= Priscilla Hussey =

American entomologist (1894–1946)

Edith Priscilla Butler Hussey (January 24, 1894 – 21 January 1946) was an American entomologist and biology professor who wrote numerous scientific articles and poems featured in many different magazines. She was a faculty member at the Northwestern State College of Louisiana for 17 years.

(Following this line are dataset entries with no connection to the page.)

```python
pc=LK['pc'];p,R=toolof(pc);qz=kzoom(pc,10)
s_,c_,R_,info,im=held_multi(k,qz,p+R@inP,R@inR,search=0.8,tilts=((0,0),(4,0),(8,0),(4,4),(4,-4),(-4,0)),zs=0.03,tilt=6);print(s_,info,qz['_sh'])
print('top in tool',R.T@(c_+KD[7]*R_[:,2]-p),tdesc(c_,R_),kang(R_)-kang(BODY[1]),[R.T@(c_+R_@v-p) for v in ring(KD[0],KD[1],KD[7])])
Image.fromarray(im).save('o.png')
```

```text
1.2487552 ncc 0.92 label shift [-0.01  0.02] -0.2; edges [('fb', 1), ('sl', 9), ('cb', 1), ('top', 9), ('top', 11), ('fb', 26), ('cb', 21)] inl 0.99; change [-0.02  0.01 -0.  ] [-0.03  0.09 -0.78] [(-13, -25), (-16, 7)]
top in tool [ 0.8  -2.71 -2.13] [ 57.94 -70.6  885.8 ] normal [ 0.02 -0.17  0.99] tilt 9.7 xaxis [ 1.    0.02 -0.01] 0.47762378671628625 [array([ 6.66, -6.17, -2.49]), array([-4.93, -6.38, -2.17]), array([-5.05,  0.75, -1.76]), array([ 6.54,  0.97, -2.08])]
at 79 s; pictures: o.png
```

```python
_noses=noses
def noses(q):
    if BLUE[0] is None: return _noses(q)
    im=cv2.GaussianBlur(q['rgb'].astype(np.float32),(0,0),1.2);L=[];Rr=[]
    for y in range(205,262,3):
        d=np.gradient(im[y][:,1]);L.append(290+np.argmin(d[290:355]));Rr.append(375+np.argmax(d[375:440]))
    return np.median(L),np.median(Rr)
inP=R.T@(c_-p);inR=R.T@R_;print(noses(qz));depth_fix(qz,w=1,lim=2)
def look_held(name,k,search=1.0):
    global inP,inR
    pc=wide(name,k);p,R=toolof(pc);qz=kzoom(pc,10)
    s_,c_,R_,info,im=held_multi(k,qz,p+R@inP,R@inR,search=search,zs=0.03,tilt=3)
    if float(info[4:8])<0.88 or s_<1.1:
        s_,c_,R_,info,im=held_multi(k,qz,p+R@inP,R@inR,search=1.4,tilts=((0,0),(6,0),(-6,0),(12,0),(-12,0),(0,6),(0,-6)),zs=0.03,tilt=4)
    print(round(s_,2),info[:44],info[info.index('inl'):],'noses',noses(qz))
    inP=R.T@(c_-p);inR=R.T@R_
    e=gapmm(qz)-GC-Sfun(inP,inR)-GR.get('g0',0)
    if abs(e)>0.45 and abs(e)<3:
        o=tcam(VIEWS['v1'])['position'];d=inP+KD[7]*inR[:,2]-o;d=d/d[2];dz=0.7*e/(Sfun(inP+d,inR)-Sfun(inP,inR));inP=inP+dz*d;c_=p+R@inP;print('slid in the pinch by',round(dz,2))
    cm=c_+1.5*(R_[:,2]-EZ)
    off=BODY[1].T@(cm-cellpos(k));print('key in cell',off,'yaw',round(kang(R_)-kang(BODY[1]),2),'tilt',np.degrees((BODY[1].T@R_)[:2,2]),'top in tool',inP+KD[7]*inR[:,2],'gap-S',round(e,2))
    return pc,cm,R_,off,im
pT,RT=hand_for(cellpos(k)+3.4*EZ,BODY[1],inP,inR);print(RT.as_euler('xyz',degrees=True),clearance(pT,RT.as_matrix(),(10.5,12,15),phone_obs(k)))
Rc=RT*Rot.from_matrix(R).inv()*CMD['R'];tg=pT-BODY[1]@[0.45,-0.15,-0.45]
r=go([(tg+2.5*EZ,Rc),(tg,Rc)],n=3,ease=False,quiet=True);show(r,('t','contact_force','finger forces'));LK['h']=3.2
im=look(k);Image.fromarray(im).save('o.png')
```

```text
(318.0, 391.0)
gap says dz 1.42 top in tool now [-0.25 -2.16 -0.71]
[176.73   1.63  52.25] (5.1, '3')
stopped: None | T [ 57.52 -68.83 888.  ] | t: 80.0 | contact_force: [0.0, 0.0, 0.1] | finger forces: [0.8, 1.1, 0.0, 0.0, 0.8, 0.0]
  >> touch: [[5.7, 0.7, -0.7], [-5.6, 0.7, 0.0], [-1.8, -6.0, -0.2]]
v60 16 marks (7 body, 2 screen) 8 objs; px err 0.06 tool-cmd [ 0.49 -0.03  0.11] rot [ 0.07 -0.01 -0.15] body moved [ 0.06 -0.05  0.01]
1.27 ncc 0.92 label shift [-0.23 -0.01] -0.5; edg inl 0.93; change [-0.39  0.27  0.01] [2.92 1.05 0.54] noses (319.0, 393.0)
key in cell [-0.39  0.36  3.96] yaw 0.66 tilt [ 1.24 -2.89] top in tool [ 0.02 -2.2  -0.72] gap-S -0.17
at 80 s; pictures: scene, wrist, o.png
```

Priscilla Hussey was born on 24 January 1894. She attended the University of Michigan where she received an A.B. in zoology. In her later life she earned her M.A. from Smith College and her S.D. from Radcliffe College. She was a biology professor at New York University (the Washington Square branch) and Louisiana State Normal College and was a member of many organizations such as the Louisiana Academy of Sciences, the American Association for the Advancement of Science, New York Entomological Society and the Entomological Society of America. She married Dr. Roland F. Hussey on 8 September 1923 in Battle Creek, Michigan. Together they had three children: Barbara Ruth Hussey (born 4 June 1924), Roland Fountain Hussey, Jr. (born 15 October 1925), and William Joseph Hussey (born 31 August 1927). They later divorced in 1929. She died on 21 January 1946 in Natchitoches, Louisiana after a long illness.

Her works include Studies on the Pleuropodia of Belostoma flumineum Say and Ranatra fusca Palisot de Beauvois, with a discussion of these organs in other insects in 1926.